Busted Boats and Boxes; the Beauty of Brokenness

“So Gideon and the hundred men who were with him came to the outskirts of the camp at the beginning of the middle watch, when they had just posted the watch; and they blew the trumpets and smashed the pitchers that were in their hands. When the three companies blew the trumpets and broke the pitchers, they held the torches in their left hands and the trumpets in their right hands for blowing, and cried, “A sword for the Lord and for Gideon!” – Judges 7:19-20

Have you ever broken anything?  If you are like me, I am sure that you have. Usually when I break something, I will cast it aside and throw it out. And I am sure you do the same.  But why do we discard broken things? We do so because we see the broken item as useless. But that is not the case in Scripture. Oftentimes, God intentionally uses something broken by His grace and for His glory. Let us ponder together the beauty found in God’s use of broken things.

Do you remember the story about the man who could not walk and was brought to Jesus while lying on a cot? Four dedicated friends broke up the roof of a home in effort to lower their paralytic friend to Jesus (Mark 4:2). And how could we forget the classic example of a broken vessel? Mary in worship to our Lord broke an alabaster box of precious ointment to anoint His feet (Mark 14:3). Jesus even demonstrated the beauty of brokenness when He broke five loaves of bread to feed a hungry crowd gathered on a hillside (Matthew 15:36). And when He instituted the Lord’s Supper in the upper room with the disciples, He said that the bread symbolized His body which was given for them (Luke 22:19). Furthermore, when Jesus was crucified on the cross, the veil of the temple was torn from top to bottom – something that could only have been done by the very hand of God (Matthew 27:51). And as God the Father broke the veil, it symbolized that His Son Jesus Christ was the ultimate and final sacrifice. Now mankind could have direct access to the God Father through God the Son.
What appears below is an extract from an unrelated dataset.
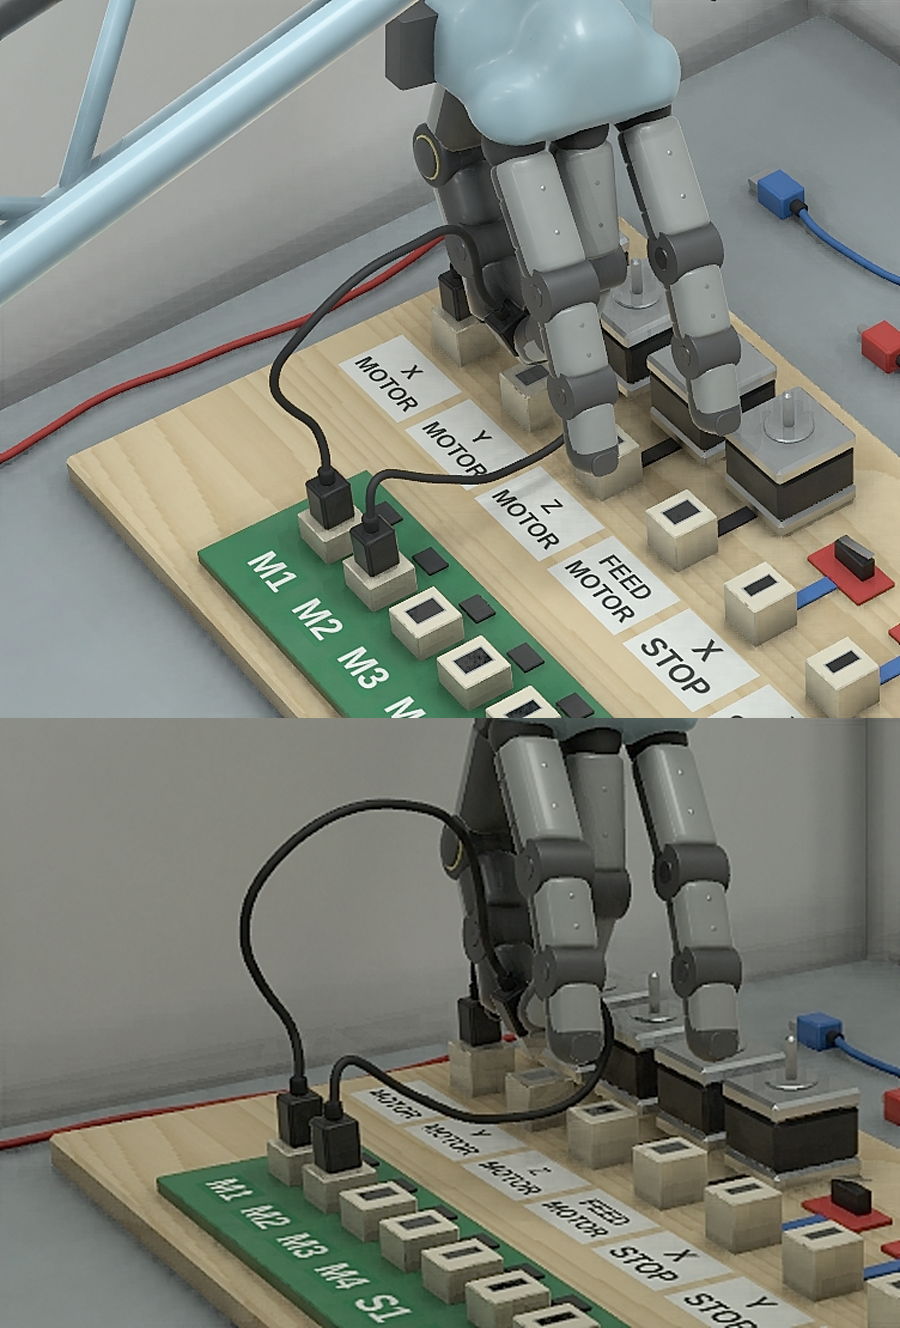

As we leave the gospels and go a bit further into the New Testament, we find other examples of how God uses broken things. For example, the apostle Paul and his companions survived a shipwreck by clinging to the floating debris of their broken boat (Acts 27:44). And in the book of Revelation, it was the Lamb of God who broke open the seven seals to reveal the coming Judgment of God upon the earth (Revelation 6-8).

But the beauty of broken things within the Word of God is not limited to the New Testament. There are many Old Testament examples as well. In our passage above Gideon’s army of three-hundred men intentionally broke their water pitchers as they confused their enemies and experienced victory (Judges 7:19). Moses broke the tablets of the Ten Commandments. Yet despite Moses’ anger, God used that moment to accomplish His purposes (Exodus 34:1). In David’s great confession of sin in Psalm 51, he expresses a broken and contrite heart (Psalm 51:17), a reminder to us all that we must be broken over our sin to be in right relationship with God. Finally, how can we reflect upon the subject of brokenness in the Bible without considering that great messianic prophecy known as the Suffering Servant recorded in Isaiah Chapter 53? The Bible tells us that He was crushed (broken) for our iniquities (Isaiah 53:5).

From our perspective, the least usable tool in a toolbox is a broken tool. But that is not God’s perspective. Oftentimes more than not, God reaches His sovereign hand into His toolbox and intentionally chooses to use a broken tool to accomplish His purposes.

We must remember that God cannot use a dirty vessel but only a broken vessel. This truth is somewhat paradoxical in nature; for the more we are broken, the more usable we are to God. It means that we are much like Mary’s alabaster box; we can only be used when we are broken. Oh that we would be broken vessels spilled out in worship to Him!